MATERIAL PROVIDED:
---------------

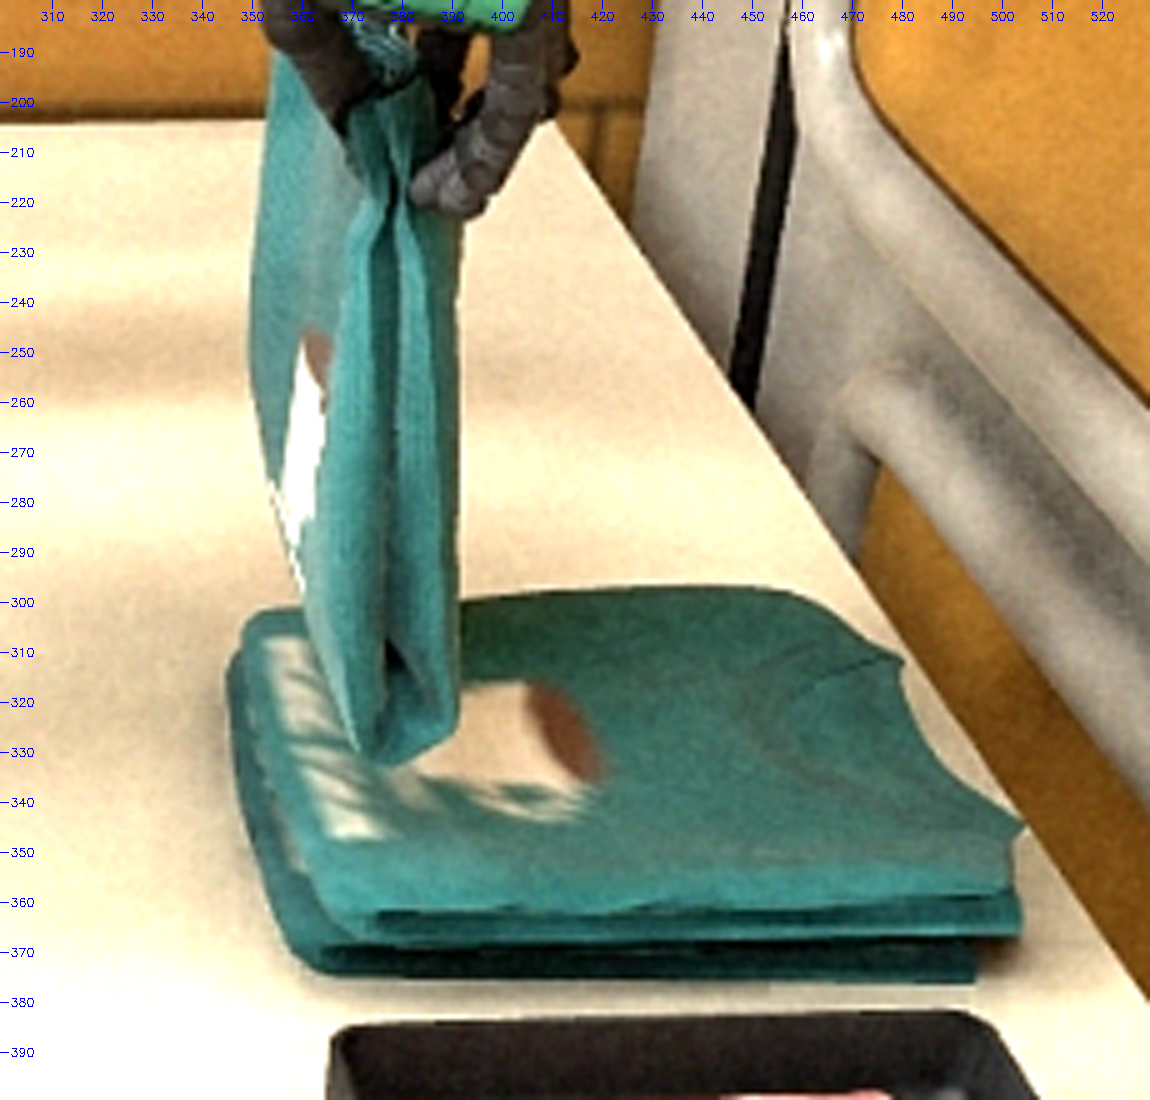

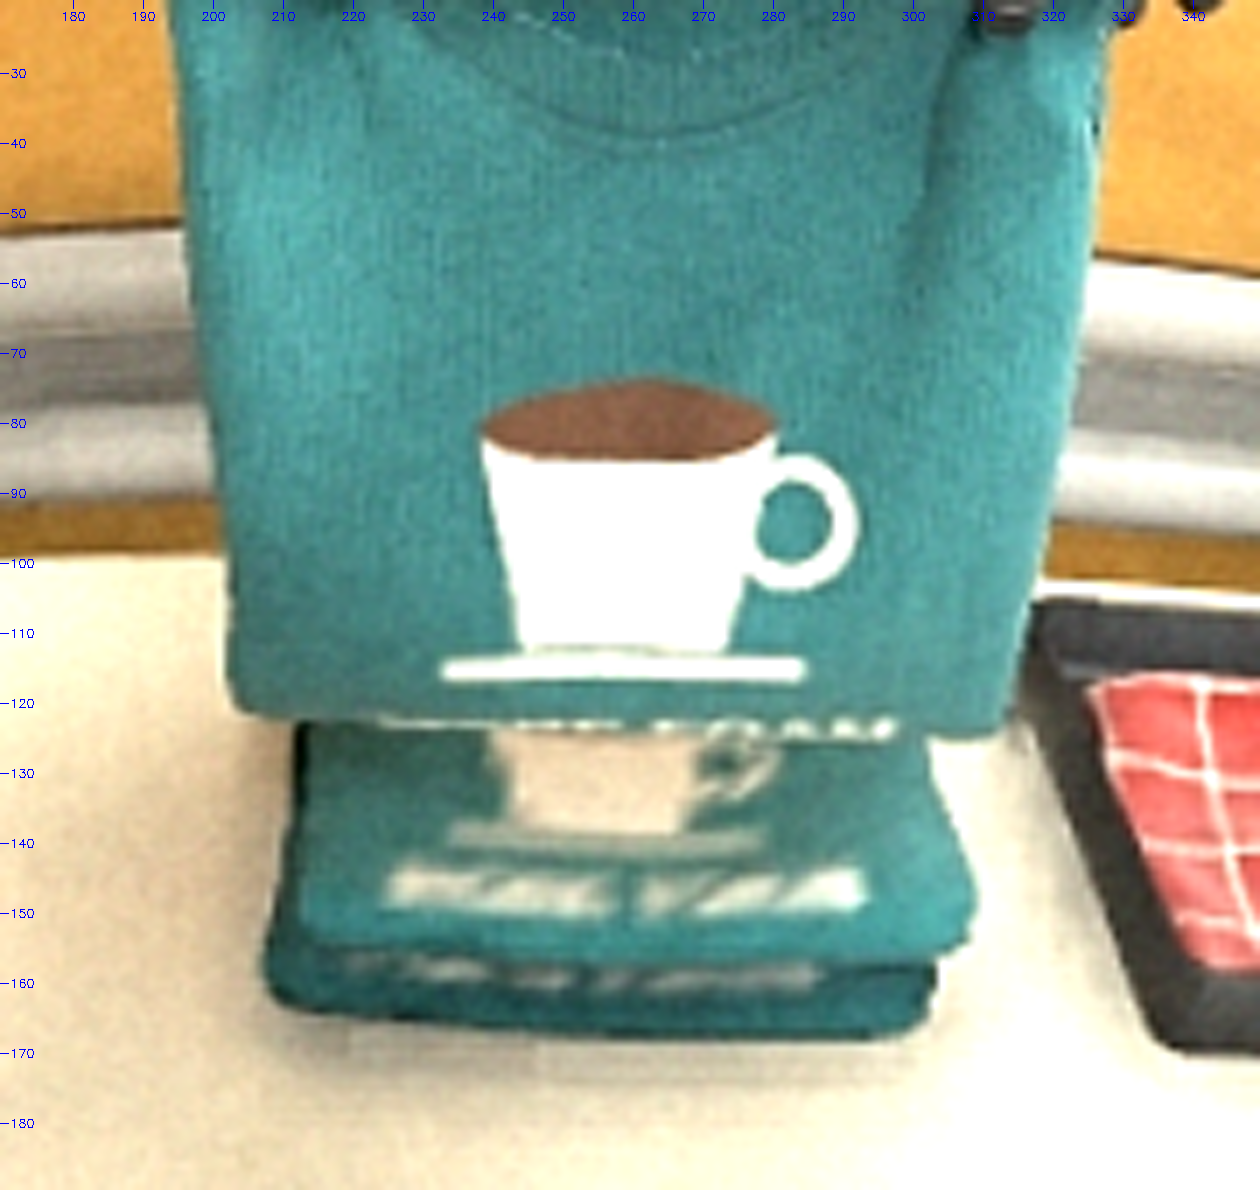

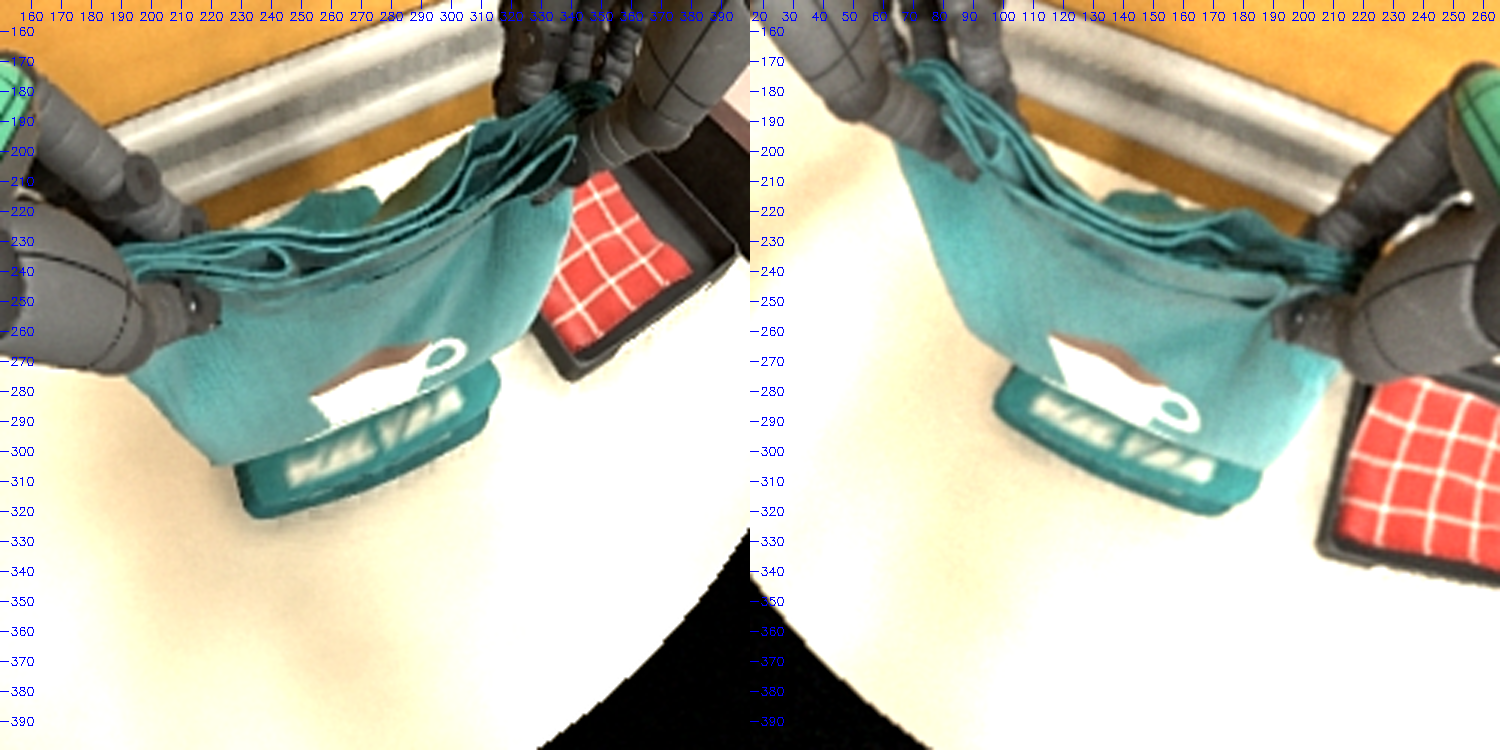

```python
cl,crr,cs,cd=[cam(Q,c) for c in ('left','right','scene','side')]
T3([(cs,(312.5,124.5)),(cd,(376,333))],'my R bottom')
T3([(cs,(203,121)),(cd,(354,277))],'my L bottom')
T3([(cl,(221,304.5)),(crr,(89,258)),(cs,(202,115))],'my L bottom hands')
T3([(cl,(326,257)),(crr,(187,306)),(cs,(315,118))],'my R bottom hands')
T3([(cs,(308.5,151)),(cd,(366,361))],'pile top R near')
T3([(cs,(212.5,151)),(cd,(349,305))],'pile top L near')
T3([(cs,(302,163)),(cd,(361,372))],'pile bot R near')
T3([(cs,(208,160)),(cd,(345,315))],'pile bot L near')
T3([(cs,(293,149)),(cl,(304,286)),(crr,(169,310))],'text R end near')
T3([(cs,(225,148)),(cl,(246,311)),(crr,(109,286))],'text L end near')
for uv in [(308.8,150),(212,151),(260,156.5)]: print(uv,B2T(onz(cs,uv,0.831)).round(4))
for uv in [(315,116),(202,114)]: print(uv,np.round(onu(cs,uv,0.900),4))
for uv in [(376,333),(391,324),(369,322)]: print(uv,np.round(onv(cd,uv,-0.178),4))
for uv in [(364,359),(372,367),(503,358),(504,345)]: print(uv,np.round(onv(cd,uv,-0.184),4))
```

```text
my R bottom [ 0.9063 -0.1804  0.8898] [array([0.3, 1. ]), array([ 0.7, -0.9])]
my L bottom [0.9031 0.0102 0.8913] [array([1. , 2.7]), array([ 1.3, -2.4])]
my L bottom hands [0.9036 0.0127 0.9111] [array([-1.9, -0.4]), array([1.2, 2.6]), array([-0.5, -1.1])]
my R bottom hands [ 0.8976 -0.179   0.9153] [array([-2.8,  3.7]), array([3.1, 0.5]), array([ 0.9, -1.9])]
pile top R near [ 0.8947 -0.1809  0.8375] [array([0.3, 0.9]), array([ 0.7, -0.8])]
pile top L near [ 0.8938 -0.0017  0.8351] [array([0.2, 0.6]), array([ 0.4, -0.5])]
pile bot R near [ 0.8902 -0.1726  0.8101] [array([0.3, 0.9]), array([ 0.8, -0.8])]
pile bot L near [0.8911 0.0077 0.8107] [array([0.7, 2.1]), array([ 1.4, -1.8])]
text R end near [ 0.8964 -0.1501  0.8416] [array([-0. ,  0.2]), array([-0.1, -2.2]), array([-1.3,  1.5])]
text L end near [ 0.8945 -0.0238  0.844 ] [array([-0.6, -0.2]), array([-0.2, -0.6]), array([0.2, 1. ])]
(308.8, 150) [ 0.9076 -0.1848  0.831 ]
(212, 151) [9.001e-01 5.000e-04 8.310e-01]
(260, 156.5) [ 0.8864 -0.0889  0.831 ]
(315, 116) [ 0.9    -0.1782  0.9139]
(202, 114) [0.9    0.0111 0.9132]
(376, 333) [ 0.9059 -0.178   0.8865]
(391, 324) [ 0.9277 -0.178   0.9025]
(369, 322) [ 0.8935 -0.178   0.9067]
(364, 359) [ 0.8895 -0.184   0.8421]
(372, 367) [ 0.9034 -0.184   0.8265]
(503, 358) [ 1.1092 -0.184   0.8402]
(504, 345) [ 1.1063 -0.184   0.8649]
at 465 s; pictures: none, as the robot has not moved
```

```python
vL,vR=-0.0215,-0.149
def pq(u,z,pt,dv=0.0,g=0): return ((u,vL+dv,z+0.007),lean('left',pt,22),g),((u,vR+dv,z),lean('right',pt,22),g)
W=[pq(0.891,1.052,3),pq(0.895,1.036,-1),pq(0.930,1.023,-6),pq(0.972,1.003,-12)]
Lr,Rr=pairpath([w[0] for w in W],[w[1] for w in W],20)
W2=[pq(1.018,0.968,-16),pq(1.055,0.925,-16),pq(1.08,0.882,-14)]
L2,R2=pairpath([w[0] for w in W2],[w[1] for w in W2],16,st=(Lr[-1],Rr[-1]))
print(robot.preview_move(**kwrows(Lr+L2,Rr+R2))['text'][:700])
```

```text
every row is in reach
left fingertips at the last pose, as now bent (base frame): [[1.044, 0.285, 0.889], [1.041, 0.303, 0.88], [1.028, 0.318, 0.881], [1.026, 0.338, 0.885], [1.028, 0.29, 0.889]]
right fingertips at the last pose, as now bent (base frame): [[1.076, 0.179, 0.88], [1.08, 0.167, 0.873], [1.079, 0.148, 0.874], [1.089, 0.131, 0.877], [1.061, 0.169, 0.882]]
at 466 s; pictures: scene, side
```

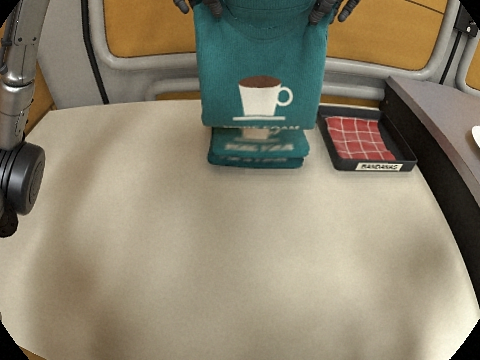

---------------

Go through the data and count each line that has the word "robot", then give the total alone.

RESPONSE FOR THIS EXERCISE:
2